Effects of Smartphone Design on Website Usability

mobile design usability

Internet traffic from tablets and smartphones recently surpassed traffic from traditional computers, so it should come as no surprise that smartphone design is playing an increasingly significant role on website usability. Smaller screen sizes demanded a simplified, smoother, and more accessible browsing experience, and it turns out this is also exactly what desktop and laptop users prefer as well.

Here are some of the ways smartphone design has influenced website usability today:

Flat Design

Picture your computer’s address book; or your iPhone’s calendar; or your iPad’s newstand.  All of these things are manufactured to appear just like their real life counterparts. Yet do we really need all of these visual prompts and additional details? Advocators of flat design certainly don’t think so.

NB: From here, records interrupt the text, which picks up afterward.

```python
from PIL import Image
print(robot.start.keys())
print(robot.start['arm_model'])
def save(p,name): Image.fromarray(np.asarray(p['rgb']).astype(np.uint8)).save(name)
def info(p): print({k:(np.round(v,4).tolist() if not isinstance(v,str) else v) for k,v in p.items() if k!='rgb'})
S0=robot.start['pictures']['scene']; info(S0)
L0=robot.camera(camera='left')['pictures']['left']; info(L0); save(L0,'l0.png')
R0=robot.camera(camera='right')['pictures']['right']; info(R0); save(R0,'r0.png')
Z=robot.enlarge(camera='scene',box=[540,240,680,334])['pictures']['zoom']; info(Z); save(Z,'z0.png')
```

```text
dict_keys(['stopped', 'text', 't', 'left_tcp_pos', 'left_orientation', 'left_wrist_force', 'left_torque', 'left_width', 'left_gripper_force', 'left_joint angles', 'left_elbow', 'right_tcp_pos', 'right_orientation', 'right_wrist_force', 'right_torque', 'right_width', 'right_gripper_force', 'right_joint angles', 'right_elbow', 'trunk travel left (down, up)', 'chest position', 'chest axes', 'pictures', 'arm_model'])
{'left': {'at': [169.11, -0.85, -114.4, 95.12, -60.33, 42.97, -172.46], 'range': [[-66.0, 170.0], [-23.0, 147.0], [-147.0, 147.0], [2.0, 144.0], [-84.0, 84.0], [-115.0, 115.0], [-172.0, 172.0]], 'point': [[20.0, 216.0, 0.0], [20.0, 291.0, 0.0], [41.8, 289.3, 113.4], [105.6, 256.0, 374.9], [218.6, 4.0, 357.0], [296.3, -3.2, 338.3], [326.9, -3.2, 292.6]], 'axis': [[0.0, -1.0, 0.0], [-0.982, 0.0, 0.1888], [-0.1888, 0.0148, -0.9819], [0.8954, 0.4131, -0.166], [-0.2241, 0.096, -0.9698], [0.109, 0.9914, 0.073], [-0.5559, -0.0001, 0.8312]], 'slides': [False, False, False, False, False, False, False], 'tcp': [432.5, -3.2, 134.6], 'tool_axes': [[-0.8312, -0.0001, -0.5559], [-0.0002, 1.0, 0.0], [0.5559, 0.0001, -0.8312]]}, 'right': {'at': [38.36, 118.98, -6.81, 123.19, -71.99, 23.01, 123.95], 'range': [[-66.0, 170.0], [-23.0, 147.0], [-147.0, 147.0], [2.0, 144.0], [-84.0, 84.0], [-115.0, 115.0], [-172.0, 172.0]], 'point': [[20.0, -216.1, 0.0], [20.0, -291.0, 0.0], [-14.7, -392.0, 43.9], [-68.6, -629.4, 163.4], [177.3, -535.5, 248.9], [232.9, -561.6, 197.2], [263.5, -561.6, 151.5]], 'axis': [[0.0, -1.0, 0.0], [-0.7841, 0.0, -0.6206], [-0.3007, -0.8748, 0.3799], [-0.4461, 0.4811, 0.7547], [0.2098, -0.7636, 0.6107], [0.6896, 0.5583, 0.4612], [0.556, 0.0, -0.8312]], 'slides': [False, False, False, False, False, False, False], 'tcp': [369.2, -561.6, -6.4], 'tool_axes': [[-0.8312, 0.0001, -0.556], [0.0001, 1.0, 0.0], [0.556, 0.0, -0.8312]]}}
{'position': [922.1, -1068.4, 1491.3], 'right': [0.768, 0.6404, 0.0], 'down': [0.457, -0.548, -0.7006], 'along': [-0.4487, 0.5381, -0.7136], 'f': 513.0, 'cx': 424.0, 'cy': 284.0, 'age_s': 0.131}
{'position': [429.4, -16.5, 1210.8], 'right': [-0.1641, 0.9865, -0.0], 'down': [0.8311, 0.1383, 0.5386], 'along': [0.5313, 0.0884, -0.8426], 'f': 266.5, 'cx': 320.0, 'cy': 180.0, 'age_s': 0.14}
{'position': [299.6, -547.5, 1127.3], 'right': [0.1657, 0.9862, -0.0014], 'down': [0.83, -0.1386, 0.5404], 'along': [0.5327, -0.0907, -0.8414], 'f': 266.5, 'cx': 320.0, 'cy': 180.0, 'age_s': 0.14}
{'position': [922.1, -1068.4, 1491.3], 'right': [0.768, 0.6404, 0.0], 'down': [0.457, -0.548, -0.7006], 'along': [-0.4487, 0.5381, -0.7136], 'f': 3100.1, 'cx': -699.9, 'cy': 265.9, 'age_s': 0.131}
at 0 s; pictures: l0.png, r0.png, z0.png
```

Opting to eschew a vast myriad of gradients, shadows and textures that even the biggest smartphone screen would struggle to render, flat design leaves behind an outdated and over cluttered style in favor of a more simple aesthetic approach that is proving increasingly popular. Moving towards clean layouts, solid colours and precise typography, flat design champions the functionality and clean aesthetic required of mobile browsing.

Large Typography

In keeping with flat design, big typefaces gel with the general shift towards the simplification of website usability. They are sleek, bold and beautiful, easier to view on smaller screens, and compliment the trend towards clear headlines, vivid branding and succinctly delivered information. Demanding attention, they can be artistically appealing and bypass the need for slow loading images, photos and illustrations.

Grid Layouts

Popularised by the success of the Windows mobile operating system and websites like Pinterest, using grid-like systems to order web content has proven to be an effective method of increasing website usability. Particularly useful for responsive websites, the tile layout is entirely flexible, making it incredibly simple to alter the user experience of a website no matter what device content is viewed on.=

Simplistic Icons

The internet is becoming a lot less text-heavy as of late, with many apps and websites having almost no visible text, relying instead on icons and images alone to convey information to the user. Offbeat visual elements are aesthetically pleasing, quickly grasped and simplify navigation. They also break up tediously long bodies of text, providing the user with a brief, visually appealing reprieve. Simple, intuitive website navigation is fundamental to achieving a high standard of website usability. The fact that icons only make sense if they are universally clear forces designers to make their websites as accessible and easy to use as possible.